Unfortunately, though, political measure is comparative, and a combination of the perceived and real. The other parties have lost the battle on both counts.

While the Punjab government has upscaled the look, feel and delivery of macro-economic policies, it has also strengthened safety-nets successfully, through programmes such as the BISP and an epic increase in its recent social sector budget devoted to education and health. The conservatives of the PML-N have feminised their government and bureaucracy with women (the right and wrong kind) in key and decision-making positions. The Punjab commission for women is one of the most active and meaningful bodies that lends political mileage to the government but is also working towards a rights-based mandate.

How embarrassing that the BISP, the brainchild of the PPP, has been rescued and catapulted to new heights under the leadership of a woman who could have been the poster girl of Sindh. What irony that the minister of finance of the Punjab is a woman with Sindhi roots but the ruling liberal party in Sindh has just the one, token woman advisor or special assistant in its cabinet and no minister for the department of women’s development.

What a pity that the only province to not appoint a provincial commission for the status of women is the land of sufis, progressive writers, and liberal thinkers. This symbolically crucial and potentially effective institution could serve against anti-women narratives and address the alarming rise of honour crimes, maternal mortality, women’s labour rights and assist in economic and material progress. But the wilful neglect to appoint a commission in Sindh is simply shameful.

The PPP women’s leadership is guilty of allowing this vacuum, since all they seem to be good at is applauding Bilawal Bhutto’s speeches in the background rather than advocating for women’s institutional improvement. There is nothing, not a thing, to celebrate or showcase on women’s or human rights beyond some laws which were not resisted in the way that they are in other provinces. The apologists in Sindh complain in private but shy away from publically calling out such collective failure. What could be a worse disservice than duplicity?

The MQM’s liberalism is fake -- partially because like their Lal Masjid nemesis, they cannot claim democratic progressiveness or peaceful welfare intent while armed to the teeth and dependent on threats and violence. Also, the party uses liberal tactics as a decoy to mask its own inherent fascism.

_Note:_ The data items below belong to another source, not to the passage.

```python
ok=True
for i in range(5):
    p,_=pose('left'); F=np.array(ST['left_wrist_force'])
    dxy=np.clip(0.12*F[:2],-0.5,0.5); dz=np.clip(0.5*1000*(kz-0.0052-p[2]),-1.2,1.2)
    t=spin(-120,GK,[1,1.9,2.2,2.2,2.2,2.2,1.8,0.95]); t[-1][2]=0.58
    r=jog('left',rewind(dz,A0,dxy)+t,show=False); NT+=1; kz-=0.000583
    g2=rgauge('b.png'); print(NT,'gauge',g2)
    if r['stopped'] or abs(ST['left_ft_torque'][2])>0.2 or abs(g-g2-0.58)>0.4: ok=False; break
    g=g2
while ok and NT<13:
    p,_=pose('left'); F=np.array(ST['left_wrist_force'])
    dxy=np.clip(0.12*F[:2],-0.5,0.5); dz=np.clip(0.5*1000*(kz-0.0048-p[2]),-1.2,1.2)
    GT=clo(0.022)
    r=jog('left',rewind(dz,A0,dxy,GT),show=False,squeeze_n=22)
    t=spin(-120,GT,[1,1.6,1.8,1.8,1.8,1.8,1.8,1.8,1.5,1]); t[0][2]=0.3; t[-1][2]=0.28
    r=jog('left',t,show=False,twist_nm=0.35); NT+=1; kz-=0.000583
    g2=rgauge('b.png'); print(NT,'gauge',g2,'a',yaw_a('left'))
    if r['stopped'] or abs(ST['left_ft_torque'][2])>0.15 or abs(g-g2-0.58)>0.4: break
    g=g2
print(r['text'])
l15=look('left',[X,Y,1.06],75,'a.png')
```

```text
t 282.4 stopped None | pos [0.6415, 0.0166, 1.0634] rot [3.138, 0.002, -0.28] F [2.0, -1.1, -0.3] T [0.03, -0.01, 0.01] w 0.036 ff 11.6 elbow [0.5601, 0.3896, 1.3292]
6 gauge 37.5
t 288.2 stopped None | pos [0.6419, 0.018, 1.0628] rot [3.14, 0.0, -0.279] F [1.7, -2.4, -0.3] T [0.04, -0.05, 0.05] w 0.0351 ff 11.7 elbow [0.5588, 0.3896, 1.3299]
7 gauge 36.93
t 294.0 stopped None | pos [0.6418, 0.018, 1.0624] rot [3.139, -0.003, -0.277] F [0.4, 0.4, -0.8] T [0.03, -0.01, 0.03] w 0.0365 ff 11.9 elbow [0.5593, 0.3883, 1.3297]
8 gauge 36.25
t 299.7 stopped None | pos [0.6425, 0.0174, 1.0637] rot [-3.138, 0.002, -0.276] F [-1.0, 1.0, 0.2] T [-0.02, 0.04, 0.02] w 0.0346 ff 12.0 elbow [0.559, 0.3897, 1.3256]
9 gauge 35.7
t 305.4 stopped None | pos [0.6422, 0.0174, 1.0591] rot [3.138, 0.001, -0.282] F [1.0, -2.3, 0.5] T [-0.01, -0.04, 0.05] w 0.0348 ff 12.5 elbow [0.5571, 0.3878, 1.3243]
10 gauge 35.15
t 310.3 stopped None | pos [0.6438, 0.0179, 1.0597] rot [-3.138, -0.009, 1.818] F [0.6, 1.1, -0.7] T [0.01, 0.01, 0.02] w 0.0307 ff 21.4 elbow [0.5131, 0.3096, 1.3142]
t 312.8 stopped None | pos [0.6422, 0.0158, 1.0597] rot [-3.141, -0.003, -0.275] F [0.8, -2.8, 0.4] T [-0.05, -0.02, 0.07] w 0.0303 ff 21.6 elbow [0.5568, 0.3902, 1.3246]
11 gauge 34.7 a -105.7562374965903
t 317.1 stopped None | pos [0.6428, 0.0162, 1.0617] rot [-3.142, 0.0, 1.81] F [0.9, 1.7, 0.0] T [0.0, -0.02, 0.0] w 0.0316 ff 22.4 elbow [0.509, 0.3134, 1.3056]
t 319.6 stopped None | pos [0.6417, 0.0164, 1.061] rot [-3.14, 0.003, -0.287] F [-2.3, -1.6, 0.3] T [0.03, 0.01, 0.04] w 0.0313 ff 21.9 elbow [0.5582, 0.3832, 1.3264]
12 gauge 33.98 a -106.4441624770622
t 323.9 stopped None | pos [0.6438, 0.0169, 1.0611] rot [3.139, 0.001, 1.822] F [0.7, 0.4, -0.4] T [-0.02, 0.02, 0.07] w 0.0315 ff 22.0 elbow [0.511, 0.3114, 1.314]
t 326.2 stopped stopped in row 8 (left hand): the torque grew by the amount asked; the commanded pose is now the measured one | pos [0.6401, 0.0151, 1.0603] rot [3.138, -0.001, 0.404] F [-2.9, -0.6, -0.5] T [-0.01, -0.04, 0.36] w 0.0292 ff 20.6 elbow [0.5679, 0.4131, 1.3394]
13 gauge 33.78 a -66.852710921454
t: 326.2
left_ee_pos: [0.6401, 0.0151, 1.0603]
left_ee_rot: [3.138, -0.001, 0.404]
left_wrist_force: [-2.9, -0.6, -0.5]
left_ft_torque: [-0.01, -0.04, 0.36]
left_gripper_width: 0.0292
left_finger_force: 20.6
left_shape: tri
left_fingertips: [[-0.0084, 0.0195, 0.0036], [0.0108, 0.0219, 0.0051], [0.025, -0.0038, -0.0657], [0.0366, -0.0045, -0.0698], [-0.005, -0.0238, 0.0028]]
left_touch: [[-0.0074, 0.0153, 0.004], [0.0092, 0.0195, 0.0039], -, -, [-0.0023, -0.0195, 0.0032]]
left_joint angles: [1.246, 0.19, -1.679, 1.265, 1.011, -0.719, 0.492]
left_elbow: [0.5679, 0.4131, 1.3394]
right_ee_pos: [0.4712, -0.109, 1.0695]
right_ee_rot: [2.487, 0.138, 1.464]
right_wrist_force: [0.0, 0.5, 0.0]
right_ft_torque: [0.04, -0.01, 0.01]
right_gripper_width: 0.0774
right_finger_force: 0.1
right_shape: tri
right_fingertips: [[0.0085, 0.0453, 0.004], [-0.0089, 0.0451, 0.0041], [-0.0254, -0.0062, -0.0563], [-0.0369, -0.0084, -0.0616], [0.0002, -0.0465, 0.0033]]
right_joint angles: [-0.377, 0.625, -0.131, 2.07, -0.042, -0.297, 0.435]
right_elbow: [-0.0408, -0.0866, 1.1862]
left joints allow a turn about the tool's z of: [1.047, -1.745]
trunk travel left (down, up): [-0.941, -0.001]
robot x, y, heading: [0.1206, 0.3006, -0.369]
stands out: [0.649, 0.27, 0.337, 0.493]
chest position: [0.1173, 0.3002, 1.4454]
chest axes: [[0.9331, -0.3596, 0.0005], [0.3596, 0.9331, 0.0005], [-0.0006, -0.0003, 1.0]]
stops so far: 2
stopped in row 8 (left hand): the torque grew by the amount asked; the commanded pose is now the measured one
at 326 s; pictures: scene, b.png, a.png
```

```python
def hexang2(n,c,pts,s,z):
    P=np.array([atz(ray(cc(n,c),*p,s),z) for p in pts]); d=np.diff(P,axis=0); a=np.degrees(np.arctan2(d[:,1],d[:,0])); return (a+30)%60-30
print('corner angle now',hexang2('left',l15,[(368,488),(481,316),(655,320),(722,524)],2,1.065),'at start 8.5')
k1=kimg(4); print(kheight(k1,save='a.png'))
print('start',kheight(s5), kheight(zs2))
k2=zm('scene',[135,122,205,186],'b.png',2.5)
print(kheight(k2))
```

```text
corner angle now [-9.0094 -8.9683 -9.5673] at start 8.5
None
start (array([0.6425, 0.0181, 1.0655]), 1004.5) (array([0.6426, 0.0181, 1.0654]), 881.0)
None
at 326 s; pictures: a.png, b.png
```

The PPP’s liberalism is so anemic that it remains restricted to nostalgic memorabilia and celebration of death anniversaries, and recalling the achievements of some imagined glorious past. It has missed so many opportunities that in 2018 a huge cake should be ordered to mark the death anniversary of its own liberal possibilities.

Then we wonder… why is peaceful Sindh discontented and being taken over by illiberal forces? It’s because Sindh has been betrayed by its own government.